Были выходные – последние перед тем, как Томаш должен был уехать, поздней весной 1938 года. Время имеет свойство размывать наши воспоминания, но некоторые из них слишком чисты даже для разрушительных последствий минувших лет. И события того воскресенья так же свежи в моей памяти сейчас, как и на утро следующего дня. Возможно, это просто побочный эффект того, что я годами хранила их очень близко к сердцу, прокручивая в голове снова и снова, будто любимый фильм. Даже сейчас, когда я порой с трудом понимаю, где нахожусь или какое сегодня число, я уверена, что все еще помню мельчайшие подробности того дня – каждое мгновение, каждое прикосновение, каждый запах и каждый звук. Весь день тяжелые серые тучи низко висели в небе. Почти неделю лил непрекращающийся дождь, так что мои сапоги были сильно заляпаны то ли навозом, то ли грязью. Все это время погода казалась унылой, но к вечеру воскресенья подул жестокий ветер, и она стала по-настоящему суровой.
Пока я болтала с Томашем, мои братья Филип и Станислав работали на холоде, поэтому родители настояли, чтобы перед ужином уходом за животными занялась я. Я отчаянно сопротивлялась, пока Томаш не взял меня за руку и не потащил за собой.
– Ты такая избалованная. – Он негромко рассмеялся.
– А ты говоришь, как мои родители, – пробормотала я.
– Ну, может быть, это и правда. – Он оглянулся на меня, не ослабевая хватки, но обожание в его взгляде было неоспоримым. – Не волнуйся, избалованная Алина. Я все равно люблю тебя.
При этих словах я ощутила такой прилив гордости и удовольствия, что все остальное перестало иметь значение.
– Я тоже тебя люблю, – проговорила я, и он потянул меня чуть резче и быстрее, так что я почти врезалась в него, а он в самую последнюю секунду коварно поцеловал меня.
– Ты храбрец, раз осмелился на это, когда мой отец так близко. – Я усмехнулась.
– Возможно, я храбрец, – ответил он. – Или, возможно, любовь сделала меня глупцом. – При этих словах он бросил слегка встревоженный взгляд в сторону дома, просто чтобы убедиться, что мой отец нас не видит, и когда я расхохоталась, снова поцеловал меня.
– Хватит веселья и игр, – сказал он. – Давай покончим с этой работой.

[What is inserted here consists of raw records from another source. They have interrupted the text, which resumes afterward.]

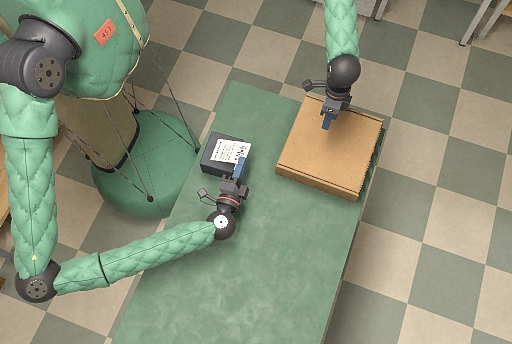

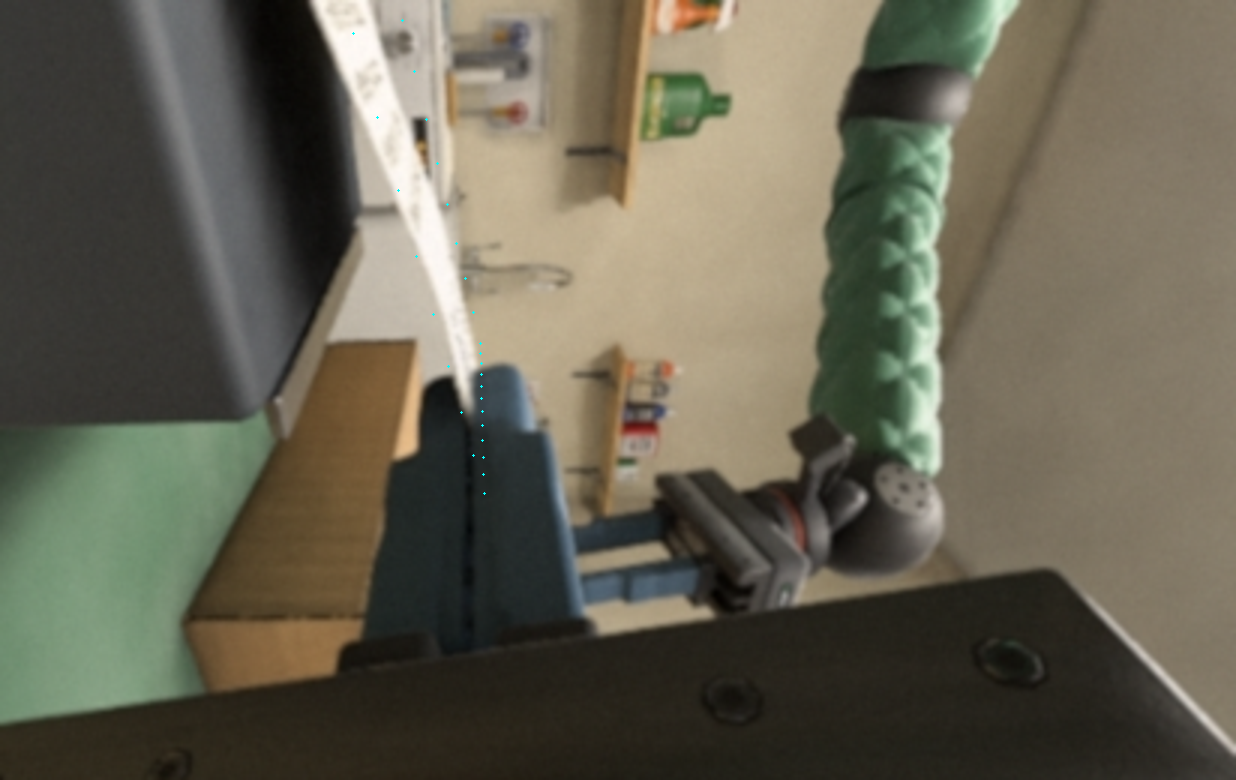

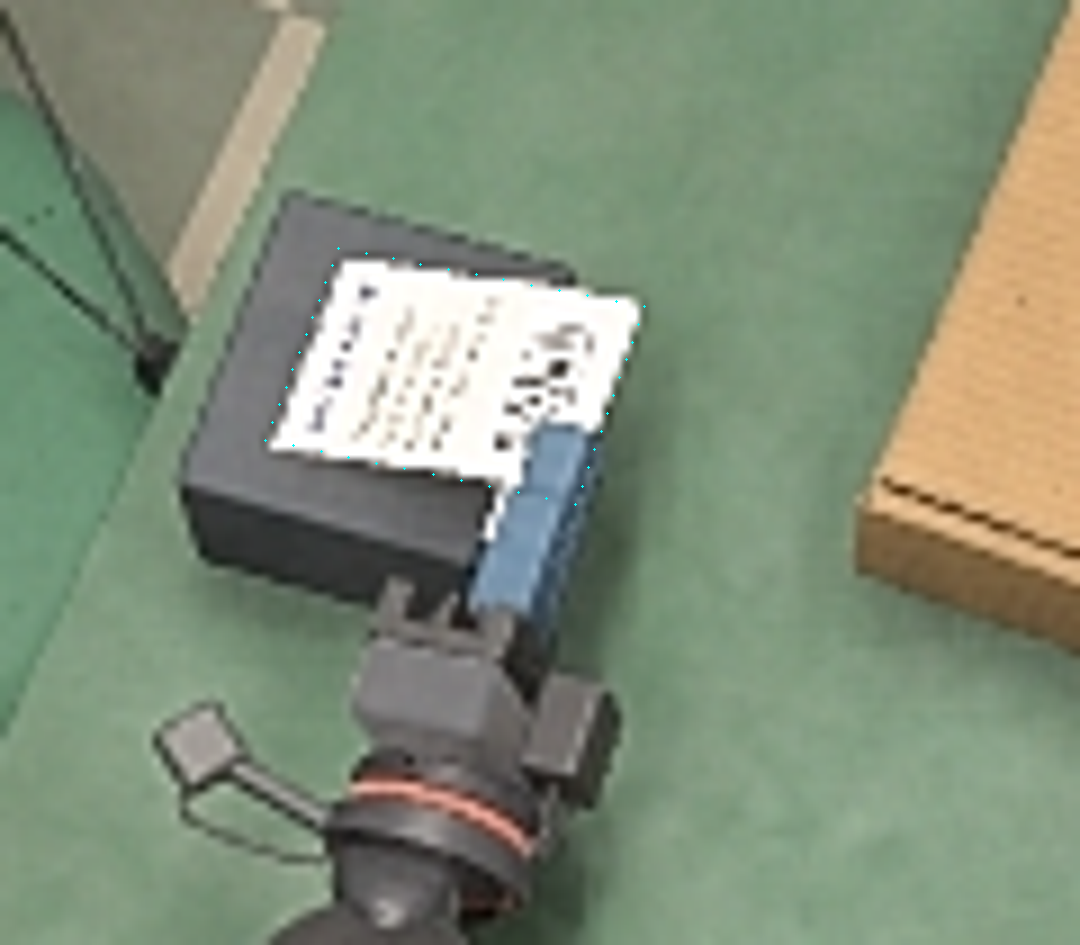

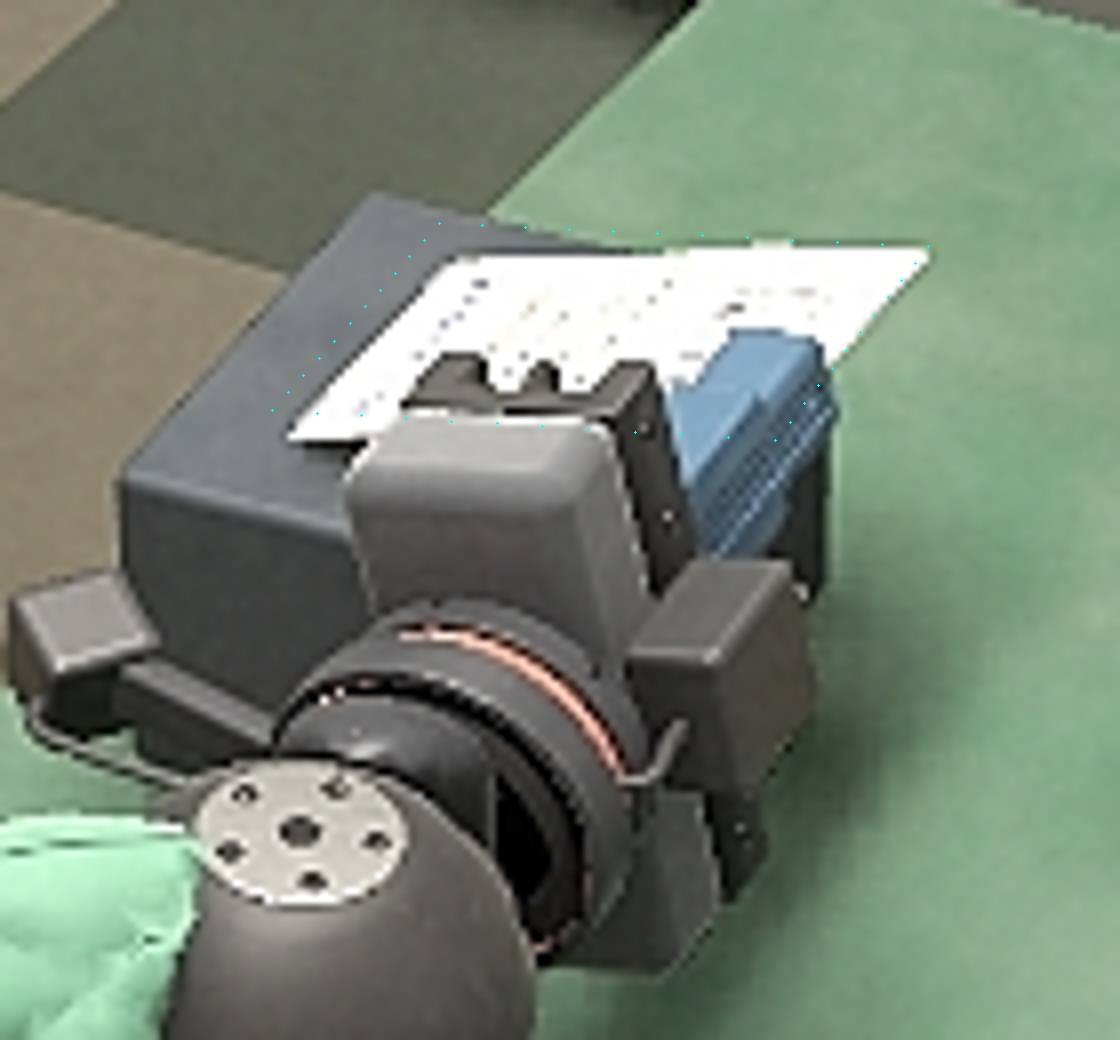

Мы справились довольно быстро, пора было идти в дом, чтобы укрыться от ужасной погоды. Я двинулась прямиком к входной двери, но Томаш поймал меня за локоть и беспечно произнес:
– Давай поднимемся на холм.
– Что?! – выдохнула я, мои зубы стучали от холода. Он между тем улыбался, и я хмыкнула. – Томаш! Может быть, я слегка избалована, но ты определенно сумасшедший.
– Алина, moje wszystko, – проговорил он, и это меня зацепило – всегда цепляло, потому что это ласковое обращение означало «мое все», и каждый раз, когда он так меня называл, у меня слабели колени. Взгляд Томаша стал очень серьезным, когда он произнес: – Это наш последний вечер перед разлукой, и я хочу побыть наедине с тобой, прежде чем мы сядем ужинать с твоими родителями. Пожалуйста!
Холм представлял собой поросшую деревьями вершину. Это был самый конец длинной, тонкой полоски густого леса, оставленной нетронутой просто потому, что земля здесь была такой каменистой, а вершина такой крутой, что использовать ее в сельском хозяйстве не представлялось возможным. Этот холм защищал мой дом и земли нашей фермы и служил барьером между нашим спокойным существованием и городской жизнью в Тшебине. От вершины до здания, в котором размещались семья Томаша и медицинская практика его отца, было пятнадцать минут быстрой ходьбы, а иногда (когда он не должен был быть там со мной) – восемь минут бега.